Эта позиция Аденауэра поставила под сомнение нравственную целостность молодой Федеративной Республики Германия и вызвала ярость и отчаяние у многих демократов. ГДР подобные инциденты каждый раз давали лишний повод подчеркнуть «родственный характер Боннского режима» и нацистского государства. Эгон Бар, ставший позже видным политиком и вместе с Вилли Брандтом ратовавший за разрядку международной напряженности, а в то время – журналист, сотрудничавший c западноберлинским радио RIAS, тоже пришел в ужас от истории с назначением Глобке на пост главы ведомства канцлера, которая была лишь прелюдией к возвращению многих известных нацистских функционеров на руководящие должности. Органы юстиции, государственной безопасности, медицина и система высшего образования кишели вчерашними верными слугами фюрера, которые вновь заняли свои прежние посты и бодро устремились вверх по карьерной лестнице. Позже Бар существенно пересмотрел свое отношение к Аденауэру: «За прошедшие десятилетия мой взгляд на него смягчился, ведь старому Аденауэру нужно было решить почти неразрешимую задачу: ему досталось государство с шестью миллионами членов НСДАП и изгнанниками, среди которых едва ли было меньше нацистов. И он должен был руководить страной так, чтобы эта взрывоопасная смесь не детонировала. В этом и заключается искусство государственного управления». Далее Бар продолжает: «На мой взгляд, главное достижение Аденауэра – в том, что он вопреки всему сумел объединить государство; и Глобке стал инструментом, знаком или важным сигналом этого процесса».[405]
[406]Послесловие: счастье
Пусть немецкое послевоенное общество упрекают в недостатке любви к правде, зато ему нельзя не отдать должное и не отметить следующее: оно дало такие результаты по вытеснению, что из них до сих пор извлекают огромную пользу потомки. То, что, несмотря на упорное нежелание дать объективную оценку прошлому и сделать соответствующие выводы, несмотря на массовое возвращение представителей нацистской элиты на прежние посты и должности, в обоих немецких государствах утвердилось очищенное от национал-социализма мировоззрение, – гораздо большее чудо, чем так называемое экономическое чудо. Почти такой же зловещей, как инфернальное прошлое Германии, кажется и та интуитивная уверенность, с которой она потом вновь обрела свое былое благонравие. Чудо потому и является чудом, что свершилось так незаметно. О «неприметной, благонравной, славной реальности» мечтал Альфред Дёблин, видевший в ней антипод заносчивой, антигражданской национал-социалистской тирании. Он не мог и представить себе, что его мечта воплотится в жизнь в государстве среднего класса ФРГ и в частных идиллиях ГДР – в рае посредственности, который станет источником вдохновения карикатуристов и объектом регулярных насмешек. Целью данной книги была попытка понять причины, по которым большинство немцев при всем высокомерном отрицании индивидуальной вины в то же время избавилось от ментальности, которая сделала нацистский режим возможным. Главную роль в этом сыграл шок радикального отрезвления, такой же сильный, как и предшествовавшая ему мания величия. Однако важными факторами стали и привлекательность более непринужденных форм жизни, олицетворением которых были союзники, горькие уроки социализации на черном рынке, тяготы изгнанничества и последующей интеграции, бурные баталии вокруг абстрактного искусства, удовольствие от нового дизайна. Все это способствовало смене ментальности, на основе которой политические рассуждения по поводу демократии постепенно принесли плоды.[407]

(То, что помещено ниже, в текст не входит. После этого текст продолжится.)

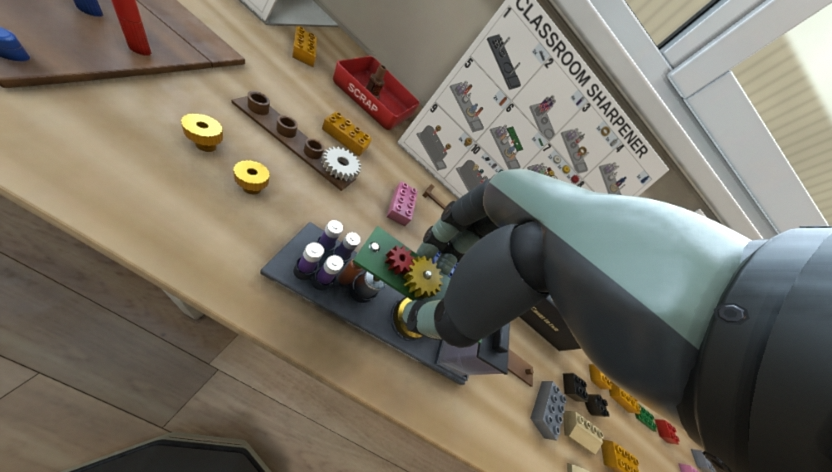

Существенное значение для благополучного исхода послевоенного развития имел экономический подъем. Он позволил хоть как-то, хотя бы временно, пристроить 12 миллионов переселенцев, 10 миллионов демобилизованных солдат и как минимум столько же граждан, лишившихся жилья в результате бомбежек, и таким образом выдать им своего рода пропуск в будущее. Смогла ли бы ФРГ без «экономического чуда» достичь той легендарной политической стабильности, позволившей столь осторожно вырастить детей под лозунгом «Никаких экспериментов!», что они в шестидесятые годы смогли начать свою «культурную революцию», – большой вопрос, который, к счастью, так и останется всего лишь предметом спекуляций.